The warning follows an announcement by Seoul and Washington Friday to deploy the Terminal High Altitude Area Defense (THAAD) system in South Korea to counter growing threats from the North.
The two allies have not yet revealed exactly when and where in the South the system would be deployed but said they were in the final stage of selecting a potential venue.
"The DPRK will take a physical counter-action to thoroughly control THAAD... from the moment its location and place have been confirmed in South Korea," the artillery bureau of the North's military said in a statement, according to the official Korean Central News Agency (KCNA).
North Korea's military, which has "sufficient latest offensive strike means", will take "more merciless and powerful successive corresponding measures against the US keen to ignite a war by deploying THAAD", it said.

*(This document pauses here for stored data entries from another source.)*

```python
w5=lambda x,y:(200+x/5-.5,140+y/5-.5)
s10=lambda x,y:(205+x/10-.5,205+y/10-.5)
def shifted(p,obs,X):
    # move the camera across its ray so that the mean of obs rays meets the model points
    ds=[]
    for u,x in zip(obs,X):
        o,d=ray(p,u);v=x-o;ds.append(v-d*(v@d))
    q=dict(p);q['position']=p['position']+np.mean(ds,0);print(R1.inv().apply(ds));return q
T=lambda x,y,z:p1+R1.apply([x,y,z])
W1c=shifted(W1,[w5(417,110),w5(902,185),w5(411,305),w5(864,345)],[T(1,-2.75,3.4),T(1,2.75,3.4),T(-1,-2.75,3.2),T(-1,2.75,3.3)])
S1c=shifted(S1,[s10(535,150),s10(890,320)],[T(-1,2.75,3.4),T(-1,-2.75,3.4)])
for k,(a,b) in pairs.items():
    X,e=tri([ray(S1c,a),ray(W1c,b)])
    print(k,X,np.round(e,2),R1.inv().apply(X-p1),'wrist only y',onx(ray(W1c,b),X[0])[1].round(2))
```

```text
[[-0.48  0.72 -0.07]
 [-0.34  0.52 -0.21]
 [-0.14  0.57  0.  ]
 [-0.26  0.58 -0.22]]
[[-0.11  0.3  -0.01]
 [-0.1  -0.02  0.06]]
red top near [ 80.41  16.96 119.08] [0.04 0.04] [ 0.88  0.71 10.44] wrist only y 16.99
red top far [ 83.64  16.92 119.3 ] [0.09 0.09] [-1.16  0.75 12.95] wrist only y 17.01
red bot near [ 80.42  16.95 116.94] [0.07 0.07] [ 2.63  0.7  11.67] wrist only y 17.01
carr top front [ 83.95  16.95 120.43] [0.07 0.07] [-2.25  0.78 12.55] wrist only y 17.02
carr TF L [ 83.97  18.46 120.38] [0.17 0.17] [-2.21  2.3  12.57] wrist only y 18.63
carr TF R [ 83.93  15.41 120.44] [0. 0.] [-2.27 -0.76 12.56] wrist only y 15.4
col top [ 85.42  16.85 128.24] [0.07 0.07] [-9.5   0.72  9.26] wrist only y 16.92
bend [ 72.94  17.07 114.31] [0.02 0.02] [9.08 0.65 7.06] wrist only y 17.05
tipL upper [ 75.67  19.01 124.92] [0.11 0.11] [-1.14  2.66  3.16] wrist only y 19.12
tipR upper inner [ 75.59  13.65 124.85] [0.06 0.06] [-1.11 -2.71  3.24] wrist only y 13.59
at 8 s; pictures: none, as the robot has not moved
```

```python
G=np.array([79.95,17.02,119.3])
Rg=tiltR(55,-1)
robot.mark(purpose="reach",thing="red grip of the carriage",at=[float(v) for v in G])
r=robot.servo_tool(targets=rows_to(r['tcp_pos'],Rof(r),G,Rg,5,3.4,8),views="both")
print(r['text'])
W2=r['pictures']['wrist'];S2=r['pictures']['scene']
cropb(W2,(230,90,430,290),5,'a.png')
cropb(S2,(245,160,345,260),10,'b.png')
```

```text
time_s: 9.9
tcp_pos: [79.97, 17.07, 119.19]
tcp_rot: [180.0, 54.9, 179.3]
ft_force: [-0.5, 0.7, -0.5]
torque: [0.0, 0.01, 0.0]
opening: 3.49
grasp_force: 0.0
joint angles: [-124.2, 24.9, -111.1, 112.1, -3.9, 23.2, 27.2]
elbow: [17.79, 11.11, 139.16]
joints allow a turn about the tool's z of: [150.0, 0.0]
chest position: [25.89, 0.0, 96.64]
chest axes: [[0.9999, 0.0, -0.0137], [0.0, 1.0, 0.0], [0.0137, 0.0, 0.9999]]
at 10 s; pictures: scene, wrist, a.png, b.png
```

It also warned the South of "miserable self-destruction" as a consequence of deployment of the THAAD system.
"We once again warn the enemies that it is the steadfast will of the KPA to make merciless retaliatory strikes to reduce south Korea to a sea in flames, debris once an order is issued," the statement said.
A day after Seoul and Washington's announcement, North Korea test-fired what appeared to be a submarine-launched ballistic missile, sparking swift international condemnation.
The launch followed Pyongyang's back-to-back tests of a powerful new medium-range Musudan missiles on June 22 -- theoretically capable of reaching US bases as far away as Guam.
Tensions have soared since Pyongyang carried out its fourth nuclear test in January, followed by a series of missile launches that analysts said show the North is making progress toward being able to strike the US mainland.
North Korea also claimed that Seoul was "offering" the South as a "US nuclear outpost".
Since the announcement on the THAAD system, residents from possible deployment sites have launched mass protests against bringing the missile defence system to their towns.
On Saturday, some 3,500 residents of Chilgok county, North Gyeongsang Province, protested against the possible deployment, saying the region had not been properly developed since US troops were stationed there in 1960.
Around 5,000 residents from Eumseong county, North Chungcheong Province, will also launch a mass demonstration Monday to protest at the lack of information provided to the public about the dangers of the defence battery.
The plan to deploy the powerful THAAD system in South Korea has also angered Beijing and Moscow, which both see it as a US bid to flex military muscle in the region.